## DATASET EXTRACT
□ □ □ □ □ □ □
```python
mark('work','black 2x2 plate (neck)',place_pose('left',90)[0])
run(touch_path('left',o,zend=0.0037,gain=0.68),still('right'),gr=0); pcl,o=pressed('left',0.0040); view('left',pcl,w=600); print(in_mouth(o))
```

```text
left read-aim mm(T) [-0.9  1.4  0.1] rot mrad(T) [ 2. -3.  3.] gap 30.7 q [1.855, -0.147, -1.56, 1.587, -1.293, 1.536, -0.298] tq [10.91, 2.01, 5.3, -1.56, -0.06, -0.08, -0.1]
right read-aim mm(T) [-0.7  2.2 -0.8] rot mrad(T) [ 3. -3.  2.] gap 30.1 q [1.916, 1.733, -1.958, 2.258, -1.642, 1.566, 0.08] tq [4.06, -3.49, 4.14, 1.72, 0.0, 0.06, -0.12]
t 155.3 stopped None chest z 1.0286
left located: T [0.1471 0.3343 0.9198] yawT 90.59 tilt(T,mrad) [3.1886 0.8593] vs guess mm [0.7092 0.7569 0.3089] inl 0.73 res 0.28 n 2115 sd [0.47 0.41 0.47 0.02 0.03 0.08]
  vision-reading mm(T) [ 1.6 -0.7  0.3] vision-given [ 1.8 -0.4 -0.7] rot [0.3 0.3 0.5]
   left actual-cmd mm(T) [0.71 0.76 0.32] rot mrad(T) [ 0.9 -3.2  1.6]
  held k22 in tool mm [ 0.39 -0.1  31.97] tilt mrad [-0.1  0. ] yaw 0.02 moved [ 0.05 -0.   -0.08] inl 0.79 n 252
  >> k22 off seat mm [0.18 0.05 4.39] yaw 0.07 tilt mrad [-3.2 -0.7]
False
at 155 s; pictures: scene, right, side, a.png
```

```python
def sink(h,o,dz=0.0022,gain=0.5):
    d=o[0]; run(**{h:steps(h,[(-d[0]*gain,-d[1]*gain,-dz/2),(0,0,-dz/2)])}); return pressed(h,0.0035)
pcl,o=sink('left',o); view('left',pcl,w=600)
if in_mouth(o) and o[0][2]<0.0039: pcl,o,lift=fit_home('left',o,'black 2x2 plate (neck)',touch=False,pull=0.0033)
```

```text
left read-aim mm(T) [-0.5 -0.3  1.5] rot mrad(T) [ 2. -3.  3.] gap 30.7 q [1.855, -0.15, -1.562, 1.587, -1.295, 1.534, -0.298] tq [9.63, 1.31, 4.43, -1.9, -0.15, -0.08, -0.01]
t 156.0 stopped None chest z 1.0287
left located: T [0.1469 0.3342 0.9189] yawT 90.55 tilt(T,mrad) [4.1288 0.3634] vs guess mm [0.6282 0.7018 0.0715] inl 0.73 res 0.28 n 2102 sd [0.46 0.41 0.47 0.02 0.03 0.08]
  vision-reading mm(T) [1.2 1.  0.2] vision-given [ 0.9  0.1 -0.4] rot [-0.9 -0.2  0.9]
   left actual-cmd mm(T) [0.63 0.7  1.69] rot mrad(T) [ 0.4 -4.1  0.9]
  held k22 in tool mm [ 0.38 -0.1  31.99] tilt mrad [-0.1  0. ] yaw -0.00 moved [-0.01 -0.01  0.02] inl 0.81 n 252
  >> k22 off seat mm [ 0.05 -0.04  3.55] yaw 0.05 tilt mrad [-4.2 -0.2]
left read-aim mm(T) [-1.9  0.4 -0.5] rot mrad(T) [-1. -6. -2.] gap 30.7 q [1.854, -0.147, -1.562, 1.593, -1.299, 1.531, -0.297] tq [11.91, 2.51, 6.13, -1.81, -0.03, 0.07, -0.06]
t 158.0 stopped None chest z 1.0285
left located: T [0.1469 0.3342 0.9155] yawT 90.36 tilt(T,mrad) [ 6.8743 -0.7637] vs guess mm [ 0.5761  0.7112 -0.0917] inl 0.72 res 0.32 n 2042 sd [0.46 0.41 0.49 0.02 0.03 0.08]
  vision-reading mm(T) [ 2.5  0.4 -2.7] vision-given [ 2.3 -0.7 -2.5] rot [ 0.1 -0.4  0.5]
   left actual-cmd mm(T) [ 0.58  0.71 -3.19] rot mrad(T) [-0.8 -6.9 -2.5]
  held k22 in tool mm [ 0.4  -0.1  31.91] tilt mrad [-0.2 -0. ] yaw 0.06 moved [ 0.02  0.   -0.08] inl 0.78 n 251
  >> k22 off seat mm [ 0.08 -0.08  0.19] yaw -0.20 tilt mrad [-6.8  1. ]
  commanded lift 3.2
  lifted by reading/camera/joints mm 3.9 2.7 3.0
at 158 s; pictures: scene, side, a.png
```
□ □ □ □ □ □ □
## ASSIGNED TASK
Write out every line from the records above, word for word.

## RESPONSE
```python
mark('work','black 2x2 plate (neck)',place_pose('left',90)[0])
run(touch_path('left',o,zend=0.0037,gain=0.68),still('right'),gr=0); pcl,o=pressed('left',0.0040); view('left',pcl,w=600); print(in_mouth(o))
```

```text
left read-aim mm(T) [-0.9  1.4  0.1] rot mrad(T) [ 2. -3.  3.] gap 30.7 q [1.855, -0.147, -1.56, 1.587, -1.293, 1.536, -0.298] tq [10.91, 2.01, 5.3, -1.56, -0.06, -0.08, -0.1]
right read-aim mm(T) [-0.7  2.2 -0.8] rot mrad(T) [ 3. -3.  2.] gap 30.1 q [1.916, 1.733, -1.958, 2.258, -1.642, 1.566, 0.08] tq [4.06, -3.49, 4.14, 1.72, 0.0, 0.06, -0.12]
t 155.3 stopped None chest z 1.0286
left located: T [0.1471 0.3343 0.9198] yawT 90.59 tilt(T,mrad) [3.1886 0.8593] vs guess mm [0.7092 0.7569 0.3089] inl 0.73 res 0.28 n 2115 sd [0.47 0.41 0.47 0.02 0.03 0.08]
  vision-reading mm(T) [ 1.6 -0.7  0.3] vision-given [ 1.8 -0.4 -0.7] rot [0.3 0.3 0.5]
   left actual-cmd mm(T) [0.71 0.76 0.32] rot mrad(T) [ 0.9 -3.2  1.6]
  held k22 in tool mm [ 0.39 -0.1  31.97] tilt mrad [-0.1  0. ] yaw 0.02 moved [ 0.05 -0.   -0.08] inl 0.79 n 252
  >> k22 off seat mm [0.18 0.05 4.39] yaw 0.07 tilt mrad [-3.2 -0.7]
False
at 155 s; pictures: scene, right, side, a.png
```

```python
def sink(h,o,dz=0.0022,gain=0.5):
    d=o[0]; run(**{h:steps(h,[(-d[0]*gain,-d[1]*gain,-dz/2),(0,0,-dz/2)])}); return pressed(h,0.0035)
pcl,o=sink('left',o); view('left',pcl,w=600)
if in_mouth(o) and o[0][2]<0.0039: pcl,o,lift=fit_home('left',o,'black 2x2 plate (neck)',touch=False,pull=0.0033)
```

```text
left read-aim mm(T) [-0.5 -0.3  1.5] rot mrad(T) [ 2. -3.  3.] gap 30.7 q [1.855, -0.15, -1.562, 1.587, -1.295, 1.534, -0.298] tq [9.63, 1.31, 4.43, -1.9, -0.15, -0.08, -0.01]
t 156.0 stopped None chest z 1.0287
left located: T [0.1469 0.3342 0.9189] yawT 90.55 tilt(T,mrad) [4.1288 0.3634] vs guess mm [0.6282 0.7018 0.0715] inl 0.73 res 0.28 n 2102 sd [0.46 0.41 0.47 0.02 0.03 0.08]
  vision-reading mm(T) [1.2 1.  0.2] vision-given [ 0.9  0.1 -0.4] rot [-0.9 -0.2  0.9]
   left actual-cmd mm(T) [0.63 0.7  1.69] rot mrad(T) [ 0.4 -4.1  0.9]
  held k22 in tool mm [ 0.38 -0.1  31.99] tilt mrad [-0.1  0. ] yaw -0.00 moved [-0.01 -0.01  0.02] inl 0.81 n 252
  >> k22 off seat mm [ 0.05 -0.04  3.55] yaw 0.05 tilt mrad [-4.2 -0.2]
left read-aim mm(T) [-1.9  0.4 -0.5] rot mrad(T) [-1. -6. -2.] gap 30.7 q [1.854, -0.147, -1.562, 1.593, -1.299, 1.531, -0.297] tq [11.91, 2.51, 6.13, -1.81, -0.03, 0.07, -0.06]
t 158.0 stopped None chest z 1.0285
left located: T [0.1469 0.3342 0.9155] yawT 90.36 tilt(T,mrad) [ 6.8743 -0.7637] vs guess mm [ 0.5761  0.7112 -0.0917] inl 0.72 res 0.32 n 2042 sd [0.46 0.41 0.49 0.02 0.03 0.08]
  vision-reading mm(T) [ 2.5  0.4 -2.7] vision-given [ 2.3 -0.7 -2.5] rot [ 0.1 -0.4  0.5]
   left actual-cmd mm(T) [ 0.58  0.71 -3.19] rot mrad(T) [-0.8 -6.9 -2.5]
  held k22 in tool mm [ 0.4  -0.1  31.91] tilt mrad [-0.2 -0. ] yaw 0.06 moved [ 0.02  0.   -0.08] inl 0.78 n 251
  >> k22 off seat mm [ 0.08 -0.08  0.19] yaw -0.20 tilt mrad [-6.8  1. ]
  commanded lift 3.2
  lifted by reading/camera/joints mm 3.9 2.7 3.0
at 158 s; pictures: scene, side, a.png
```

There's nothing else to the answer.